11 Şubat 2015 Çarşamba

RESSAMIN SAVUNMASI


Bir ressam kendini ya da yapmakta olduğu eserini tehlike anında nasıl savunur hiç düşündünüz mü? Hele bu ressam sokak ortasında, kalabalığın arasında, elinde sadece bir boya kutusu, fırça seti ve önünde bir tuvalle öylece duruyorsa. Ne kadar da savunmasız gözüküyor öyle değil mi? Tıpkı Amerika Birleşik Devletleri Başkanı Roosvelt'in iki eyalet arasındaki anlaşmalığı çözmek için yaptığı bir yolculukta başına gelenler gibi. Sunay Akından dinlemiştim ;




İki eyalet arasındaki büyük sorunu son derece ustalıkla çözen Roosvelt'in av merakı herkesçe bilinirdi. İşte bu sebeple ona yapılacak en büyük jest bir av partisi olarak belirlenmişti. Fakat av partisi kötü geçmiş ve avdan avsız dönüldüğü haberi avcılardan önce belediye başkanına ulaşmıştı. Koskoca Roosvelt'i eli boş gönderecek değildiler ya! Hemen bir ayı yavrusu bulundu ve ağaca bağlandı. Tören alanına gelen Roosvelt'in eline bir tüfek tutuşturuldu ve ¨İşte avınız¨ diyerek yavru ayıyı vurması istendi. Zavallı ayıcık o gün şanslıydı. Roosvelt bu konuda sadece belediye başkanını azarlamakla kalmadı, yavru ayıyı da doğaya annesinin yanına gönderdi. Bu olay uyanık bir girişimciye fikir verdi ve Teddy Bear oyuncaklarını üretmeye başlamasıyla da insan ile doğanın savaşından kapitalizm galip çıktı.

İtalyan ressam Fausto Zonaro yavru ayıcık kadar şanslı değildi. 1893 yılında büyük umutlarla geldiği Sultanların Şehri'nde onu koruyup kollayacak kimsesi yoktu.

İtalyan ressam Fausto Zonaro
Bir sabah boya kutusu elinde, tuvali önünde, Galata Köprüsü'nün eski İstanbul tarafına doğru olan bölümün sağ tarafında köprünün parmaklıklarına dayanmış öylece duruyordu. Ortalık tenhalayınca gördüğü büyülü renkleri tuvaline aktarıyor, kalabalık çevresini görmesine engel olmaya başladığında da kutusunu kapatıyor ve beklemeye başlıyordu. Aynı ritüel sürekli tekrarlanıyor, bu sırada tablosu da ağır ağır şekillenmeye başlıyordu.

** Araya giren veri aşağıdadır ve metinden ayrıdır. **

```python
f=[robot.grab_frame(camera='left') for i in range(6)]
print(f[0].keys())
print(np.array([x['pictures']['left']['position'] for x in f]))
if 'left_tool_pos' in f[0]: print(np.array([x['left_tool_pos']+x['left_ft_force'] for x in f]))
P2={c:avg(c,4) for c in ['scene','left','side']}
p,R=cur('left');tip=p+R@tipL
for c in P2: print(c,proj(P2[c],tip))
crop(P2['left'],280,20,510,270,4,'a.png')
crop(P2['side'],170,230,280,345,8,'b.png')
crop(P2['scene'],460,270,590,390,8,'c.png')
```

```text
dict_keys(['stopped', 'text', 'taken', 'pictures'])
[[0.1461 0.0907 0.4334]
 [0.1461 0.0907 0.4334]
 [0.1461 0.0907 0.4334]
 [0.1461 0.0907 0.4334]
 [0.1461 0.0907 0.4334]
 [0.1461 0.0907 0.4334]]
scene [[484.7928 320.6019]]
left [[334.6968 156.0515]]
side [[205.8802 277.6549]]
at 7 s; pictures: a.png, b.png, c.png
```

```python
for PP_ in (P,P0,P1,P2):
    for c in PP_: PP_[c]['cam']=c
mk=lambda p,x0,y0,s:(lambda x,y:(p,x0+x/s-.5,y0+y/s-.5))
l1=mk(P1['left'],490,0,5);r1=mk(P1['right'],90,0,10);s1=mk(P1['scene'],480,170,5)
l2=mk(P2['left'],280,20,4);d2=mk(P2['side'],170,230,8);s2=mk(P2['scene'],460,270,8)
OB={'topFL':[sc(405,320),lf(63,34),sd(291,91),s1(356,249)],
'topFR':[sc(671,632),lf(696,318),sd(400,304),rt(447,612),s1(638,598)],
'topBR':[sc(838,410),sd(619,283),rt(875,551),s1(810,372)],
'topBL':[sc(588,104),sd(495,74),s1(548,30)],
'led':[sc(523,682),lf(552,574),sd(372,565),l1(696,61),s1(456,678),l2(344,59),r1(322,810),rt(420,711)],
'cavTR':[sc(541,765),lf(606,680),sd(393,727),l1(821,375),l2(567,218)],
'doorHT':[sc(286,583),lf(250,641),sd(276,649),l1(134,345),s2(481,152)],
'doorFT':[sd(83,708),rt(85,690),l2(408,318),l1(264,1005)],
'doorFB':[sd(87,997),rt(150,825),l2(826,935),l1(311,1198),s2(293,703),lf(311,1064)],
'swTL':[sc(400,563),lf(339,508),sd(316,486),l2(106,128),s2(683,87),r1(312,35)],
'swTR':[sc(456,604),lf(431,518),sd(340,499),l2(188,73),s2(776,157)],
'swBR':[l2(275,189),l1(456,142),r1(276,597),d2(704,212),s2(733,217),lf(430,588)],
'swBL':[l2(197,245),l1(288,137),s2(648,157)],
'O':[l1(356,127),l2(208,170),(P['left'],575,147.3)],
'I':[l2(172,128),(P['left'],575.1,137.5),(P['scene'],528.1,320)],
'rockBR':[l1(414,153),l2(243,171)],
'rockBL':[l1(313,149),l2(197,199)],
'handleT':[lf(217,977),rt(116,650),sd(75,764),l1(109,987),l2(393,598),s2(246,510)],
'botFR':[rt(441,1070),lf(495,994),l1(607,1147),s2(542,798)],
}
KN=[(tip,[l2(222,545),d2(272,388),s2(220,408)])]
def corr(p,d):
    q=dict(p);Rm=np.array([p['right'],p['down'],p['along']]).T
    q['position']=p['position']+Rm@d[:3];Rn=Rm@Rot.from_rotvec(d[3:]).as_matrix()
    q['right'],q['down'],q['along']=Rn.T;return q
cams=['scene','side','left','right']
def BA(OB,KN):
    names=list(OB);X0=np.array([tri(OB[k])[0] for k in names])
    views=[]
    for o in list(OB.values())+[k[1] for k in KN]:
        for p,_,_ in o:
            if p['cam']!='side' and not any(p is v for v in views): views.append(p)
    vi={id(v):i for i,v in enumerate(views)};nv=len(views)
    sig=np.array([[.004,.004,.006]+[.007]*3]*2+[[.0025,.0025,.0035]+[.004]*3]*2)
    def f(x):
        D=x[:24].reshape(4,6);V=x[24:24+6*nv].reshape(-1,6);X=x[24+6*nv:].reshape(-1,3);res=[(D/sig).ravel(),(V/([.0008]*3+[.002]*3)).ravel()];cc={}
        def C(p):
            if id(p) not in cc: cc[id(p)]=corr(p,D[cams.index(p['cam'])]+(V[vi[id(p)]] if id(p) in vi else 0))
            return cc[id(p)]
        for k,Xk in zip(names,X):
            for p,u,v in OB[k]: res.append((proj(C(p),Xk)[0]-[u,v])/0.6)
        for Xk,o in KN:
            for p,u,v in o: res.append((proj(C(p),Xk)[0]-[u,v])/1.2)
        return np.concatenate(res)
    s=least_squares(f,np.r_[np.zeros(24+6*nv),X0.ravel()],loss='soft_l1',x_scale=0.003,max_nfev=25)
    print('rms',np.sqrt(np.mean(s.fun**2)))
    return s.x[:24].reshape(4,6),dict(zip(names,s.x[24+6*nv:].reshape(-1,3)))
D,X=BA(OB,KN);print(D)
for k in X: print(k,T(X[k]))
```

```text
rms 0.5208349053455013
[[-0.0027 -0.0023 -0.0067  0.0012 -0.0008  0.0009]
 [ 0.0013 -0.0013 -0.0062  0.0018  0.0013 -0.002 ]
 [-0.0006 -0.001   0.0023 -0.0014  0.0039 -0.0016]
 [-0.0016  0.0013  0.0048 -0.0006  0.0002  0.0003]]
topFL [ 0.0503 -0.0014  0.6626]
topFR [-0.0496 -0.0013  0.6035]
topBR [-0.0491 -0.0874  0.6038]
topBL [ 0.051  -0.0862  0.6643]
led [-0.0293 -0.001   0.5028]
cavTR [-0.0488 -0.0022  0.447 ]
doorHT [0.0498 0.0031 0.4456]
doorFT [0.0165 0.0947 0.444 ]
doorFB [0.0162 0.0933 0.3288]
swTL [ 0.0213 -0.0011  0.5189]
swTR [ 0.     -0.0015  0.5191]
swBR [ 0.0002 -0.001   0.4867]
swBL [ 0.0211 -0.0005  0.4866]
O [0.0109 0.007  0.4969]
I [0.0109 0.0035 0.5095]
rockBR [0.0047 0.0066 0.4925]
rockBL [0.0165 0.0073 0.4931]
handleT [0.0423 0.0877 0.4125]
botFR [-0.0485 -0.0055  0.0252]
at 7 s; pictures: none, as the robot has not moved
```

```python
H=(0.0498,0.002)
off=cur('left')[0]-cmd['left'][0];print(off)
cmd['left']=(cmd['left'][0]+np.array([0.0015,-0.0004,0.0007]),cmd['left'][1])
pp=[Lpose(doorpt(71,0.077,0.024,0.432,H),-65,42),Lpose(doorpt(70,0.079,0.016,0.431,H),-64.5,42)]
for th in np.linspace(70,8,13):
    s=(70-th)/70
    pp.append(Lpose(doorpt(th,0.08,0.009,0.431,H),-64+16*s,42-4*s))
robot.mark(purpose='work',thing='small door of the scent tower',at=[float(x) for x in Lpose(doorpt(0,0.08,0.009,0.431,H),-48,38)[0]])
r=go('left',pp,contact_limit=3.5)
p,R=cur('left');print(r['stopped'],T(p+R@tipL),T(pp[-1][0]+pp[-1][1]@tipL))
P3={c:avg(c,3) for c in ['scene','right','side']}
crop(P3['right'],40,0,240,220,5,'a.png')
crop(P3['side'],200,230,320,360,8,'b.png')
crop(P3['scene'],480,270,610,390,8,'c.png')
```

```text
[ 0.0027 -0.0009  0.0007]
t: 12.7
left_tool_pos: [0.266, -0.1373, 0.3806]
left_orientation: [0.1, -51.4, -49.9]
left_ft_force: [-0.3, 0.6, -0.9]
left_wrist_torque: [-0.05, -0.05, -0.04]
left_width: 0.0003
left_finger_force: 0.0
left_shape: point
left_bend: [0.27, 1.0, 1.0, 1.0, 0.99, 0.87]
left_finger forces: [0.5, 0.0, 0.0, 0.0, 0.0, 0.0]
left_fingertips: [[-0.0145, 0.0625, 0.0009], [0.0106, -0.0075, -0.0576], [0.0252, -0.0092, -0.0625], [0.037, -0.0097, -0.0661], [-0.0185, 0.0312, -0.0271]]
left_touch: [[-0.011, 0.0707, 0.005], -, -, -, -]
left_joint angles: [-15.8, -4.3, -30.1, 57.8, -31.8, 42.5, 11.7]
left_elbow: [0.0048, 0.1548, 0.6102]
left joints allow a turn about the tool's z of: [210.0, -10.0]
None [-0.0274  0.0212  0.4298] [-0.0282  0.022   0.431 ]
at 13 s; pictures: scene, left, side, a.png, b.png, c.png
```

Zonaro, kimsenin onu rahatsız edemeyeceği şekilde önüne eğilmiş halde ustalığını fırçasına aktarırken başıboş bir asker topluluğunun bulunduğu yere doğru geldiğini farkeder. O kadar hızlı gelmişlerdir ki, ressam toparlanmaya vakit bulamaz. Hemen önünde duran ve kocaman tahta bir kitabı anımsatan boya kutusu askerlerden birinin dikkatini çekmiş olacak ki, asker Zonaro'nun kapatmaya fırsat bulamadığı boya kutusuna doğru uzanır. Kimbilir, belki de o an Zonaro kendini Roosvelt'in önüne atılan ağaca bağlı bir ayı yavrusu gibi hissetmiştir.

2. Abdülhamit'in çok beğendiği ve Zonaro'ya saray ressamlığı payesini getiren ¨Ertuğrul Alayı¨ tablosu

Asker boya kutusunu mengene gibi elleriyle kavrayarak öyle güçlü bir şekilde çekmişti ki, Zonaro herşeyini kaybetme korkusuyla kimsenin beklemediği ama tarihe geçen bir hareket yapmak zorunda kaldı. Zonaro ne mi yaptı? Askerin çekiştirdiği boya kutusunun içinden şimşek hızıyla kalınca bir fırçayı çekti aldı, fırçasını paletteki Prusya Mavisi'ne daldırdı ve adamın suratına kalınca bir virgül konduruverdi. Koskoca Devlet-i Aliye'nin askerinin burnunu boyamak! Buna kim cesaret edebilir? İşte bu şaşkınlıktan faydalanan Zonaro eşyalarını toplayarak hızla uzaklaşmaya başladı. Arkasından durması için çalınacak  düdüklerin seslerini ve bağırışmaları beklerken duyduğu kahkalar onu ister istemez duraksatmıştı. Döndü ve arkasına baktı. Arkadaşları askerin yüzündeki boyaya yakından bakıp dokunmak isteyince boya zavallının yüzüne bulaşmış ve suratını masmavi yapmıştı.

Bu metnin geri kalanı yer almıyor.